Linda G. Miller, Ed.D., has 26 years of experience in the field of education as a classroom teacher, supervisor, federal projects administrator, and curriculum developer. Her latest books,Innovations: The Complete Infant and Toddler Curriculum andInnovations: The Complete Toddler Curriculum, co-authored with Kay Albrecht, Ph.D., are available from Gryphon House (800-638-0928).
Quality Programs for Infants and Toddlers: A Yes/No Checklist
Children in the Group
1. Most teachers and children are present in the classroom.
2. Children and teachers are kept together for at least one year before moving on to a new group.
3. All children are welcomed by name into the classroom.
A Sense of Peace and Tranquility
1. Noise and activity levels are comfortable. Neither crying children nor adult voices dominate.
2. Infants and toddlers are able to play and work without being disrupted by the general noise or activity level of the room.
3. The level of noise and activity does not prevent children from remaining on their own schedules-sleeping when they are tired, eating when they are hungry, etc.

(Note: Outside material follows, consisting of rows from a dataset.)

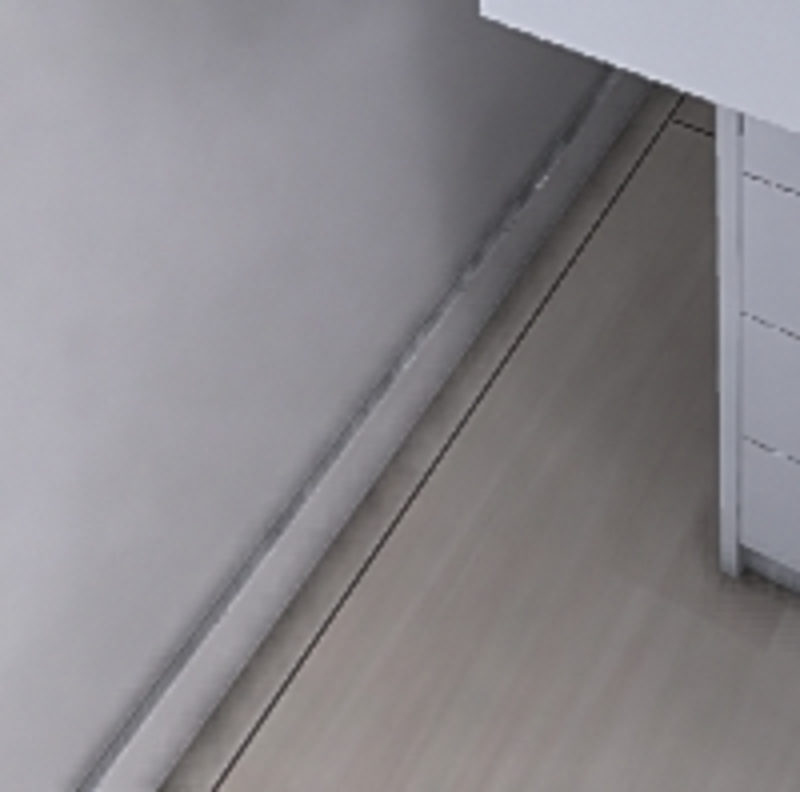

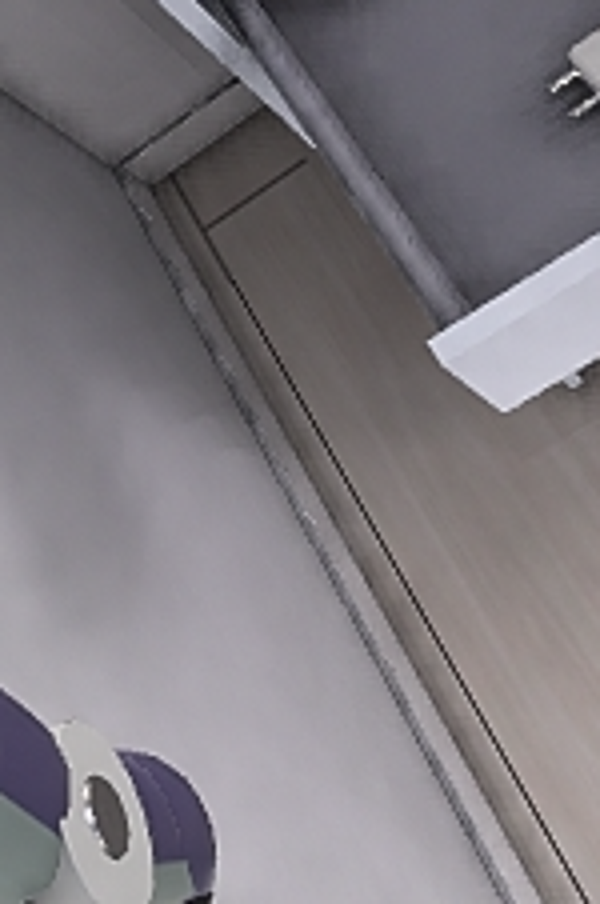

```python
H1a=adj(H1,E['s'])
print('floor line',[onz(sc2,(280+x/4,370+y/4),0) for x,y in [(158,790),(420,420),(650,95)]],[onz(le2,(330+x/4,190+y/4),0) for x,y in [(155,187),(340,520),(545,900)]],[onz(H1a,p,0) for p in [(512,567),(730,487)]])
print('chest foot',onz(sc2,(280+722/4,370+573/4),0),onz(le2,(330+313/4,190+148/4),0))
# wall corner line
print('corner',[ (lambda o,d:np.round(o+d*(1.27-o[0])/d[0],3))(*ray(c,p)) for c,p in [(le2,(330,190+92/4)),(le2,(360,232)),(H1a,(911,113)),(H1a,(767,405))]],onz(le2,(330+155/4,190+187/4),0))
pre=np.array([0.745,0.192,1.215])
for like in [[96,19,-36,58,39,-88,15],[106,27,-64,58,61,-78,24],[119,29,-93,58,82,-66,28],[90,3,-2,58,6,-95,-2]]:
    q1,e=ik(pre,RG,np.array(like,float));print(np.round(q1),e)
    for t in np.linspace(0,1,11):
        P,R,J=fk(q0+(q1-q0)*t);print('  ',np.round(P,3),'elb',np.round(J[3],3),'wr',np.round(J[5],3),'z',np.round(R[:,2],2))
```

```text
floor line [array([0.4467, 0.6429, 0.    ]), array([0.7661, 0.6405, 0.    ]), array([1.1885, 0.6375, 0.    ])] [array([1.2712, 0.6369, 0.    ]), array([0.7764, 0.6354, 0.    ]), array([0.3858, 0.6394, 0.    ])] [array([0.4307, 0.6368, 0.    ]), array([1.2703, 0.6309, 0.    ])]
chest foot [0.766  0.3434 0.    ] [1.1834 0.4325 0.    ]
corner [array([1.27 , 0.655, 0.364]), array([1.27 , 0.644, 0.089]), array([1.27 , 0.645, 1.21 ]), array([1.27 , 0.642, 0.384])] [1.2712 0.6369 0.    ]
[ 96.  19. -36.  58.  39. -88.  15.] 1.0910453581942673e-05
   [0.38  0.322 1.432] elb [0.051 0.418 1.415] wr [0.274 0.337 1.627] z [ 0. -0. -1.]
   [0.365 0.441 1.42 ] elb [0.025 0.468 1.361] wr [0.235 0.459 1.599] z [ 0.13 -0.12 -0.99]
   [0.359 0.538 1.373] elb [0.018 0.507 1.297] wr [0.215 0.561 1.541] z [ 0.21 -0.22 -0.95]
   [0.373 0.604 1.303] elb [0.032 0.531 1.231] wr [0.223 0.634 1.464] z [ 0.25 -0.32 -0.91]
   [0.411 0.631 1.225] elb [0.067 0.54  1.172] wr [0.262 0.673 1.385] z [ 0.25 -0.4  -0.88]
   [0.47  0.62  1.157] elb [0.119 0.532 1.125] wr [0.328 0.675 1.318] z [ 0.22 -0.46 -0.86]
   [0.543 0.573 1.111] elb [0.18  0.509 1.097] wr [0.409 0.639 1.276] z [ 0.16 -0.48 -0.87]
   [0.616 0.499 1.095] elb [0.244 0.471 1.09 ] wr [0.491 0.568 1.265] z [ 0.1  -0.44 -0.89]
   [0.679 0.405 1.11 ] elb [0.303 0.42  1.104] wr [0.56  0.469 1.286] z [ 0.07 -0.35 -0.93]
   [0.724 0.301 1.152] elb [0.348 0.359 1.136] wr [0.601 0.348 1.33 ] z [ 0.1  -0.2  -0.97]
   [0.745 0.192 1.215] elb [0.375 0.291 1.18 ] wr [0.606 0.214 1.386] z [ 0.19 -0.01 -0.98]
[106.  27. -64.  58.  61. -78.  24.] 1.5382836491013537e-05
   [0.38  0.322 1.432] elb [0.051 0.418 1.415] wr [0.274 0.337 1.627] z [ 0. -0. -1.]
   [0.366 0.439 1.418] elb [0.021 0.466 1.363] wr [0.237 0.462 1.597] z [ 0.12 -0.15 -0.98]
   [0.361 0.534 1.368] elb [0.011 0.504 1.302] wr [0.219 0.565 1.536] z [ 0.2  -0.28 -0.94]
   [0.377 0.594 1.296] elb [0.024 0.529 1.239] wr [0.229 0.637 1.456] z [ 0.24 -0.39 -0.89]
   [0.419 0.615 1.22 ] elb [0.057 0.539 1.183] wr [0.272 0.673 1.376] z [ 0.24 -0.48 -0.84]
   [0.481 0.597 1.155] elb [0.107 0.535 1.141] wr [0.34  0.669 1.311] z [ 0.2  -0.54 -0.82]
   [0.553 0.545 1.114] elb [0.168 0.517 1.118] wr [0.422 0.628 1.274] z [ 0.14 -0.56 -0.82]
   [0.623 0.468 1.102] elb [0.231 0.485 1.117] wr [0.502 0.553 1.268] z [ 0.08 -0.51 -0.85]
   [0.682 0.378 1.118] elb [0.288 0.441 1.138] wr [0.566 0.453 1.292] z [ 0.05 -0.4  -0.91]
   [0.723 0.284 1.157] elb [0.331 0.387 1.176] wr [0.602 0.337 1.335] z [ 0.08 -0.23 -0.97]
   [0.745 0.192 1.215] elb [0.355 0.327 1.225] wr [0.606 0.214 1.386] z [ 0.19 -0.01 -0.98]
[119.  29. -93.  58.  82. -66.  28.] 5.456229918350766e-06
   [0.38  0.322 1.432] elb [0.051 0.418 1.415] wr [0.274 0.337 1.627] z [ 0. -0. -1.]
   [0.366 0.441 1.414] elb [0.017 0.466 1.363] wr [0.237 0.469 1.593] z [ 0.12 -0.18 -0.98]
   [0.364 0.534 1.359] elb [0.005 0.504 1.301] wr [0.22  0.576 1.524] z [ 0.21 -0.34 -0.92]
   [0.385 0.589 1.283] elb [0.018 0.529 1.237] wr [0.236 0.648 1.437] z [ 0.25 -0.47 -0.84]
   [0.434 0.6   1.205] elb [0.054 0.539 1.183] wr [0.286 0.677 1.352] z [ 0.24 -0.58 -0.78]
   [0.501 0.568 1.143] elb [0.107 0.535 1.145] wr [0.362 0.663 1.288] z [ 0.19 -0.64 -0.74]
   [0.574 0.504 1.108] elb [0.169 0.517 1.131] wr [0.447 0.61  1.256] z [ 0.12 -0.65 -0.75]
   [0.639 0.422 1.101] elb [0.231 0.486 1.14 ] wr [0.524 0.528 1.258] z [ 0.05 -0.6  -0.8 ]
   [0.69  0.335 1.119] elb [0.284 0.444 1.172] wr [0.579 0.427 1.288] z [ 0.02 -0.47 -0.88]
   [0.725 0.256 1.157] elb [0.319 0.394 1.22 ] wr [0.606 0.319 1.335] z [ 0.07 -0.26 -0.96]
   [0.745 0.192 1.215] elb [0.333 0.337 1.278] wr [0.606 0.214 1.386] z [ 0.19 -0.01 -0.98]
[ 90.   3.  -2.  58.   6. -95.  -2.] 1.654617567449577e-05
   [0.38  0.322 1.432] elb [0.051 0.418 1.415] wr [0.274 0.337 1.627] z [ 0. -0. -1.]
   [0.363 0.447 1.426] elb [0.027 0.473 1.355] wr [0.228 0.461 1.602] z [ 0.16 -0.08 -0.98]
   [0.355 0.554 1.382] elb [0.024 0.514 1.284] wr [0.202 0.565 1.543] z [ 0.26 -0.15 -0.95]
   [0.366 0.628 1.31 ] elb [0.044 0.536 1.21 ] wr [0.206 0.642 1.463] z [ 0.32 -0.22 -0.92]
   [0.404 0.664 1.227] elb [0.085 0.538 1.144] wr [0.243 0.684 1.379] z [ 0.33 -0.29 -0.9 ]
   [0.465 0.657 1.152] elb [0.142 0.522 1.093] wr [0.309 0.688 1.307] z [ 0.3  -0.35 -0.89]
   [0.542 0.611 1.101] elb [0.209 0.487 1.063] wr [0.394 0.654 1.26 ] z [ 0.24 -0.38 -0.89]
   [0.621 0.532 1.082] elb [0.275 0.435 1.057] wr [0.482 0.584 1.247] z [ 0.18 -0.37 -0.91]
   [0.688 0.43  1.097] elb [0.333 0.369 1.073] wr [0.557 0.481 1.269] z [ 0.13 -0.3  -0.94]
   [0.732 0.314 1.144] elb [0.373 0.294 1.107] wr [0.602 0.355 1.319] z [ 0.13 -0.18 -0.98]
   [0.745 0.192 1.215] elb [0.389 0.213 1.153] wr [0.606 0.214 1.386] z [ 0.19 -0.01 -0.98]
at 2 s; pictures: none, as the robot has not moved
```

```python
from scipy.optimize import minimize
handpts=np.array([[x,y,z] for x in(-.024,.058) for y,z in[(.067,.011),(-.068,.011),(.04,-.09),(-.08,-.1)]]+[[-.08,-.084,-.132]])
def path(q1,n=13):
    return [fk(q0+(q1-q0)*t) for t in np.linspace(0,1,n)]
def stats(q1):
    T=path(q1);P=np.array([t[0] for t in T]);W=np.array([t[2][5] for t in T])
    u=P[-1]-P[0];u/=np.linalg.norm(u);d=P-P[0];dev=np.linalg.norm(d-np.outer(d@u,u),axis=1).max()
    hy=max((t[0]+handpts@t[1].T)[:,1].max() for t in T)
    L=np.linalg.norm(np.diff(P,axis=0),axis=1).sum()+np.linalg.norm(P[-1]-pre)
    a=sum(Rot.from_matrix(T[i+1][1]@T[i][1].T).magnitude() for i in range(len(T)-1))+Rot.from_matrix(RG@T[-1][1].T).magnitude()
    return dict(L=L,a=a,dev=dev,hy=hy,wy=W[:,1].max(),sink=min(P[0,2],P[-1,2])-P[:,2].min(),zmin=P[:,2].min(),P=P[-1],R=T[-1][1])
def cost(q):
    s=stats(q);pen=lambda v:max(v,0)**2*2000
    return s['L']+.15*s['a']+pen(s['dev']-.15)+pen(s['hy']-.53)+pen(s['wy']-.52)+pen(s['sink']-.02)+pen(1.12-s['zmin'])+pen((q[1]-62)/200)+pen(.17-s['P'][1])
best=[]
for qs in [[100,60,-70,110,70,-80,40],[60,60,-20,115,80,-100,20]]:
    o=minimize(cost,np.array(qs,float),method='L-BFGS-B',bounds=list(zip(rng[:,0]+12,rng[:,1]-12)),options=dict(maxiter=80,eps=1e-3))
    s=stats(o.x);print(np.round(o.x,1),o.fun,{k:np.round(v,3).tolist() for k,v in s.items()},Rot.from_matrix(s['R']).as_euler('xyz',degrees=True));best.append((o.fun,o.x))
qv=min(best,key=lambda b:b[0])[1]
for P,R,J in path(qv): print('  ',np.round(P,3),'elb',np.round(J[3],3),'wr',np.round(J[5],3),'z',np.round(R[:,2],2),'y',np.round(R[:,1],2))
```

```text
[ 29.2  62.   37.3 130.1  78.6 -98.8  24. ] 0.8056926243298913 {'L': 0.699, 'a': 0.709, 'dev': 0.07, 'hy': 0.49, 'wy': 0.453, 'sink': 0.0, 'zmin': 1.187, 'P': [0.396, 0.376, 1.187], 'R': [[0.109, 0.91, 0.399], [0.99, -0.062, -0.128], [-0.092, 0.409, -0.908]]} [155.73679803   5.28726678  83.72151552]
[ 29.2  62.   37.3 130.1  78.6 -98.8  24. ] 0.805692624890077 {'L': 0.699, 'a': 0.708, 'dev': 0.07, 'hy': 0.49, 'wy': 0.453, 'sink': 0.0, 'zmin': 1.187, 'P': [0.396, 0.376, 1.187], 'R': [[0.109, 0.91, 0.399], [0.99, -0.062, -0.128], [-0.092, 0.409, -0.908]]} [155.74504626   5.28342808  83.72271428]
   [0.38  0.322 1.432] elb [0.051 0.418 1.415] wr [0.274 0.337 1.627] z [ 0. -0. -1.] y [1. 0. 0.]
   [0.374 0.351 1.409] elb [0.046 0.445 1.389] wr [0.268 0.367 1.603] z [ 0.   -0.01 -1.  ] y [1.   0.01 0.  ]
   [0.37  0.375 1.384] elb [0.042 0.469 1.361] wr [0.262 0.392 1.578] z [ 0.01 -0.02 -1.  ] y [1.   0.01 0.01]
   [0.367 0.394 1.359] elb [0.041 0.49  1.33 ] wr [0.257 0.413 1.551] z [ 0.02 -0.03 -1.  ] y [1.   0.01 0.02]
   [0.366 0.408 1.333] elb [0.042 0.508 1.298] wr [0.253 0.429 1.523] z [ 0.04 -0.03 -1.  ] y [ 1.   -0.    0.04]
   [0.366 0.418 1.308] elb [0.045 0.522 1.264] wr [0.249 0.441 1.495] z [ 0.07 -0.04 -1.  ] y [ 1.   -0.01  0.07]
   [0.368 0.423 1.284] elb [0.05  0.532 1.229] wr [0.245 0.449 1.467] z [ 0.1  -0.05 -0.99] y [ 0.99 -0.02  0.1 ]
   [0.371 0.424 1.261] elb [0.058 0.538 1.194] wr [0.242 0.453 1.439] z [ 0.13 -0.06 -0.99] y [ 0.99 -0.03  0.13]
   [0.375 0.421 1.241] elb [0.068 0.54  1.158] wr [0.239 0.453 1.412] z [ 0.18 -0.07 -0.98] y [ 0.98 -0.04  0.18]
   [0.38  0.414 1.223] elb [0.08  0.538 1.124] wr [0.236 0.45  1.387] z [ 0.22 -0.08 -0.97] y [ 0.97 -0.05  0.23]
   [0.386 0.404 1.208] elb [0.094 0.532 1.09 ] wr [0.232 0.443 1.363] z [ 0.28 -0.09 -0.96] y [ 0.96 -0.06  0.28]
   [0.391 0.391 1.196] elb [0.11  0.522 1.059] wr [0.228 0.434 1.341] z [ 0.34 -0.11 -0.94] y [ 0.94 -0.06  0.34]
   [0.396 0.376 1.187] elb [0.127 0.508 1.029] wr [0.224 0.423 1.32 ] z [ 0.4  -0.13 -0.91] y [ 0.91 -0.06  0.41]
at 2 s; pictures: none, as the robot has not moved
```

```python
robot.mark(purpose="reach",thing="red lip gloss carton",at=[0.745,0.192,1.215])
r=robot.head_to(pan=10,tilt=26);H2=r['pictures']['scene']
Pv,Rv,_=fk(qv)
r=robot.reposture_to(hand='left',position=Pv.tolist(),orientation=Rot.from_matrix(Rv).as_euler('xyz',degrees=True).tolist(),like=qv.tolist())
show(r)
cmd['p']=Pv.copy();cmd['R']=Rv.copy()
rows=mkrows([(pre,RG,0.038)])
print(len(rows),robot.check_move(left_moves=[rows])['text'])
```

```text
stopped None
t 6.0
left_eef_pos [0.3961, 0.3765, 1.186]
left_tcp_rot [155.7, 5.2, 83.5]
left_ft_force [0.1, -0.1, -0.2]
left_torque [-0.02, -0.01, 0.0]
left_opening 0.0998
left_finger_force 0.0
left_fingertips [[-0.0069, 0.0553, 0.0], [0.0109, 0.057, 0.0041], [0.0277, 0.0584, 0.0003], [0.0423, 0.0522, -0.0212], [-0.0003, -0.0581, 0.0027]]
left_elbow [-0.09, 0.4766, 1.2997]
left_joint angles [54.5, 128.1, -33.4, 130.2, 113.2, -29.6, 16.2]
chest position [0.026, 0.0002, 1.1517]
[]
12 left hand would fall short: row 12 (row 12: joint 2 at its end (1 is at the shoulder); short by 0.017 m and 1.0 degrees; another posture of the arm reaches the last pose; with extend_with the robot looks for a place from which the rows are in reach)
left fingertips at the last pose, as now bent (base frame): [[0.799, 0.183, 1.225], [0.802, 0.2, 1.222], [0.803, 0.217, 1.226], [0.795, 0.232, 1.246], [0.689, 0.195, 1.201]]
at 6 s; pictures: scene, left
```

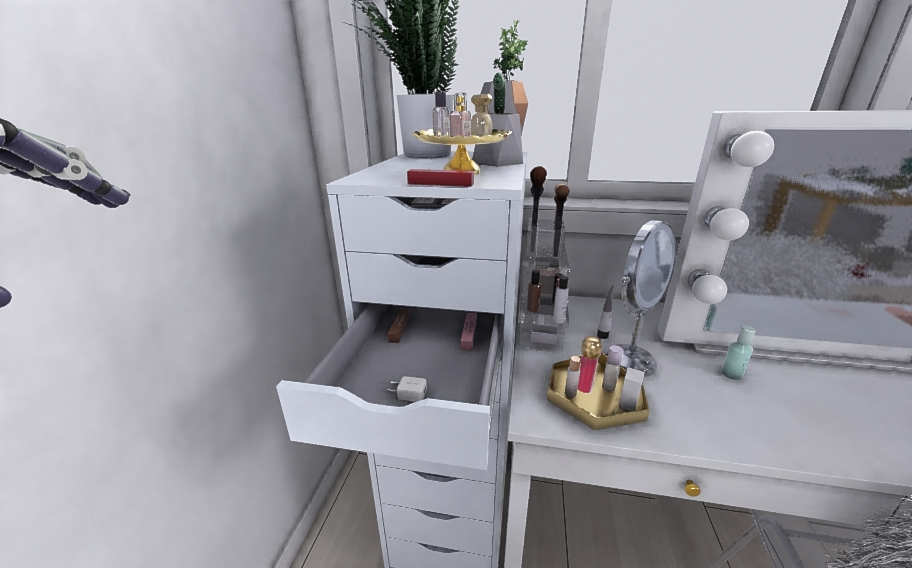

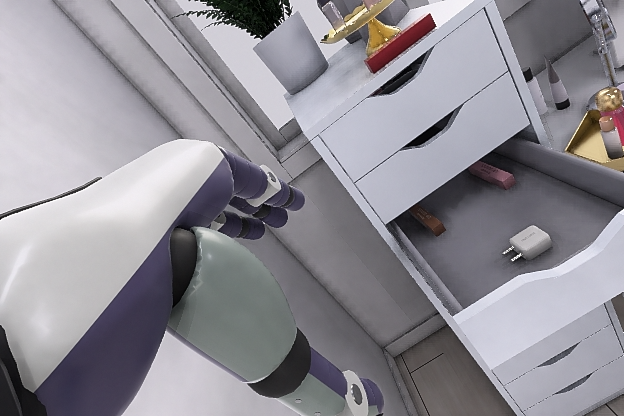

A Balance of New and Familiar in a Safe, Clean Environment
1. The classroom is clean and odor free.
2. There is a place for each child to put his or her things.
3. Teachers provide constant, careful supervision. If the teacher can’t help a child immediately, she communicates with both verbal and non-verbal signals.
4. The room is furnished with numerous appropriate toys and materials.
5. Teachers and children wash hands often and well.
6. All toys and surfaces are disinfected properly.
Engagement Between Children and Teachers
1. Teacher shows an awareness of each child’s temperament and stage of development.
2. Teachers invest in quality time with each child during both routine and stimulation activities.
3. Teachers routinely talk with children and interact in other ways like with songs, rhymes, and fingerplays.
4. Teachers are near where children are. They hold them, play with them, and talk with them often.
Change in Pace Across the Day
1. Teachers are aware of and prepare for children’s individual schedules.
2. Children have daily opportunities to choose among various activities and materials.
3. Children have a variety of opportunities to play on the floor both inside and outdoors.
Help with Social Problem Solving
1. Teachers have realistic expectations for the behaviors of infants and toddlers. They share their knowledge of these expectations to parents.
2. Teachers understand that children need adult support to regulate their behavior during the first three years. They stay near when children are playing closely together rather than just using language to direct or redirect children.
3. Teachers understand that infants and toddlers cannot share. They help children learn the skills that lead to sharing like waiting, taking turns, and asking for what you want with gestures or words.
Parents as Integral Part of the Learning Environment
1. Parents are invited to participate at various levels and in various ways.
2. Program has an “open door” policy concerning family members.
3. Parents and teachers of each child freely share information both formally and informally.